Me humillaron en prisión para silenciarme, pero una aliada inesperada cambió las reglas
Anteriormente: Estela pensó que su vida en prisión terminaría en tragedia bajo el acoso de Begoña, hasta que un brutal enfrentamiento en el patio reveló una verdad oculta que lo cambiaría todo.
La última carta por jugar
El filo del metal presionaba la piel de Estela, quien cerró los ojos esperando el golpe final. Sin embargo, un estruendo metálico resonó en el pasillo de las duchas. María, que había logrado burlar el cierre de su celda utilizando una llave de paso que había sustraído a un fontanero días atrás, irrumpió en el recinto como un torbellino. No hubo espacio para las amenazas. María se abalanzó sobre Begoña con una ferocidad renovada, desarmándola en un abrir y cerrar de ojos tras un breve pero intenso forcejeo sobre el suelo mojado.
El estilete cayó al desagüe con un tintineo metálico. Begoña, reducida y dolorida en el suelo, miró a ambas con odio puro. En ese instante, las luces del penal se encendieron de golpe, pero no fueron los guardias habituales quienes entraron al sector. Al frente del contingente marchaba la inspectora de Asuntos Internos, escoltada por agentes de la policía nacional fuertemente armados.

María sonrió con frialdad mientras ayudaba a Estela a levantarse del suelo. Resultó que María no solo buscaba venganza personal, sino que había estado trabajando en coordinación con las autoridades judiciales exteriores desde el primer día. El altercado del patio y el posterior intento de robo del microchip habían sido la trampa perfecta para capturar en flagrante delito tanto a Begoña como al alcaide corrupto que facilitó el apagón.
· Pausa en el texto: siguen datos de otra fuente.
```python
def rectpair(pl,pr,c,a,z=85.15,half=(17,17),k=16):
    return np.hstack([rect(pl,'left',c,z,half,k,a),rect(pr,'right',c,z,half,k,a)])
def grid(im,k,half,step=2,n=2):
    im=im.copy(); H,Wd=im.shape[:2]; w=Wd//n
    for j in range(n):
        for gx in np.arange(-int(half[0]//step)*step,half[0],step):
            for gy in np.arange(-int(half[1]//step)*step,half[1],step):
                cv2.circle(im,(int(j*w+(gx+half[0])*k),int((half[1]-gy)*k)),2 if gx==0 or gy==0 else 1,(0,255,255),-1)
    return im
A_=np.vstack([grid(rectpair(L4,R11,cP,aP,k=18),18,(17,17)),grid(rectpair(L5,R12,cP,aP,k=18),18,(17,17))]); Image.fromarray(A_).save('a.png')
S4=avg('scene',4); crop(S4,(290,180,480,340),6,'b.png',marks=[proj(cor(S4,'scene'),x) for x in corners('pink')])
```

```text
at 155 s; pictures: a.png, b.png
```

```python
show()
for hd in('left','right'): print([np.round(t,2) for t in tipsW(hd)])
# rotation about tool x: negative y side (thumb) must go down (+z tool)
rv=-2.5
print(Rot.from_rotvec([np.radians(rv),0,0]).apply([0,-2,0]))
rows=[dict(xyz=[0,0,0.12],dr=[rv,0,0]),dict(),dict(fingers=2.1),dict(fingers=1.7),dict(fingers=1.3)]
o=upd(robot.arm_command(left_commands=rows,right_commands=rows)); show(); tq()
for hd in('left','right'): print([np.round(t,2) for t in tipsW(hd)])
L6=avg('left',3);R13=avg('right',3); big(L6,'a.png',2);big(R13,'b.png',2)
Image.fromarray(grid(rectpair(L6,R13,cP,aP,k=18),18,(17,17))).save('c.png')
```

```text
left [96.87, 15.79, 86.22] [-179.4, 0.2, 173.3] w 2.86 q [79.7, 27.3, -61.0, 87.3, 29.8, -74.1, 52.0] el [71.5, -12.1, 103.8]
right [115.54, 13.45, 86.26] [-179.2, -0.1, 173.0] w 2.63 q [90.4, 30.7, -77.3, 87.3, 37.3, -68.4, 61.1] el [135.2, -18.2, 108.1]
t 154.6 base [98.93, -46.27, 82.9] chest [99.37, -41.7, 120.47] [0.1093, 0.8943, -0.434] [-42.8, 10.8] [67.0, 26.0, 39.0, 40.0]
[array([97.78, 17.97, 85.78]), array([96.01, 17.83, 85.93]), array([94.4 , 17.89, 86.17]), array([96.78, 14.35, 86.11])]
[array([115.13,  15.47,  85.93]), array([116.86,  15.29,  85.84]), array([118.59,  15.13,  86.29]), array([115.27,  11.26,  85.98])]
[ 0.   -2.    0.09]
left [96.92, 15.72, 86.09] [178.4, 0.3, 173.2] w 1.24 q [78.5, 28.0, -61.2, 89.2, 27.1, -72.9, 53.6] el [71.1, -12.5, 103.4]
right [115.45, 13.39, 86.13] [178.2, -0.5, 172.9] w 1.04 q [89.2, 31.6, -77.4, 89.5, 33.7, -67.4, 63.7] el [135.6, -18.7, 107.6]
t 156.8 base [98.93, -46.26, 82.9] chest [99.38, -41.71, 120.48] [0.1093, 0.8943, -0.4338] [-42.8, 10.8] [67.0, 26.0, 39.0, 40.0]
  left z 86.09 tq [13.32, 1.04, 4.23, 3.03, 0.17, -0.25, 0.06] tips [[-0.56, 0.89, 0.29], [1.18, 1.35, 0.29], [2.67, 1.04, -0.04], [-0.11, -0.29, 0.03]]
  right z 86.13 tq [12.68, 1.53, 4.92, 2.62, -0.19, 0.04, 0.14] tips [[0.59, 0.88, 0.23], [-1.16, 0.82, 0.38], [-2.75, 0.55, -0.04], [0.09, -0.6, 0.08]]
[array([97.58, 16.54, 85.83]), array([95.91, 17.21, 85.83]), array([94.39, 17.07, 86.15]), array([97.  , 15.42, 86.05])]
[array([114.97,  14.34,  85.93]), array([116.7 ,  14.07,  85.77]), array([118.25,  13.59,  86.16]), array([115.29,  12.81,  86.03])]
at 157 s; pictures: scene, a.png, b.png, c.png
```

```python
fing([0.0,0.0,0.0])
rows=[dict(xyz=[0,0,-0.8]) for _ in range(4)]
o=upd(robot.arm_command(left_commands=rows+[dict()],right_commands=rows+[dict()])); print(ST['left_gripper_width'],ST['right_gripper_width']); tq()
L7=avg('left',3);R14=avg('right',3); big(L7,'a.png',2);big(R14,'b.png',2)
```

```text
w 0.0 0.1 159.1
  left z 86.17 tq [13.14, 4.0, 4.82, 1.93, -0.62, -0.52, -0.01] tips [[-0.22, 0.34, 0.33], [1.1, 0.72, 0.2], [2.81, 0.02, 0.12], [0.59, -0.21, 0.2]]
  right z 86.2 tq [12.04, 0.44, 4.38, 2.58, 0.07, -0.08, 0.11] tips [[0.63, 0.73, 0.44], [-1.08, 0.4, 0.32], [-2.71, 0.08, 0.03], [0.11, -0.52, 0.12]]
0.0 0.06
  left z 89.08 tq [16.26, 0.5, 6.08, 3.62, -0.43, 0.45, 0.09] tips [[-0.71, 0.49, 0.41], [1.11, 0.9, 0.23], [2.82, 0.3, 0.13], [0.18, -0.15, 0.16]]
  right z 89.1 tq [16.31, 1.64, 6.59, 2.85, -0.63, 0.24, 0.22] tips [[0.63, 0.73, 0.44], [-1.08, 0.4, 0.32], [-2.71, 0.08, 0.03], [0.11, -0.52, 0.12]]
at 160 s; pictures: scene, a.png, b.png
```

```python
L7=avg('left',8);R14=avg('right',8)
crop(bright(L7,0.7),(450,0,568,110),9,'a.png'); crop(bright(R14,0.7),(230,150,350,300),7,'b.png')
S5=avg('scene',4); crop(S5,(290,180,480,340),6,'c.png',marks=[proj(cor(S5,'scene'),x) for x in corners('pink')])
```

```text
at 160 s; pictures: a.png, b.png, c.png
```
Con las pruebas del microchip finalmente a salvo y entregadas directamente a la inspectora, el caso contra el político se cerró en cuestión de semanas. Estela y María obtuvieron la libertad condicional inmediata por su inestimable colaboración con la justicia, dejando atrás las sombras del presidio. Al cruzar las puertas de Cruz del Sur tomadas de la mano, Estela comprendió que incluso en el rincón más oscuro y hostil del mundo, la verdadera lealtad y el deseo de justicia pueden derribar cualquier muro.
Al final, la justicia no siempre llega de la mano de la ley, sino del valor inquebrantable de quienes deciden no callar ante la opresión.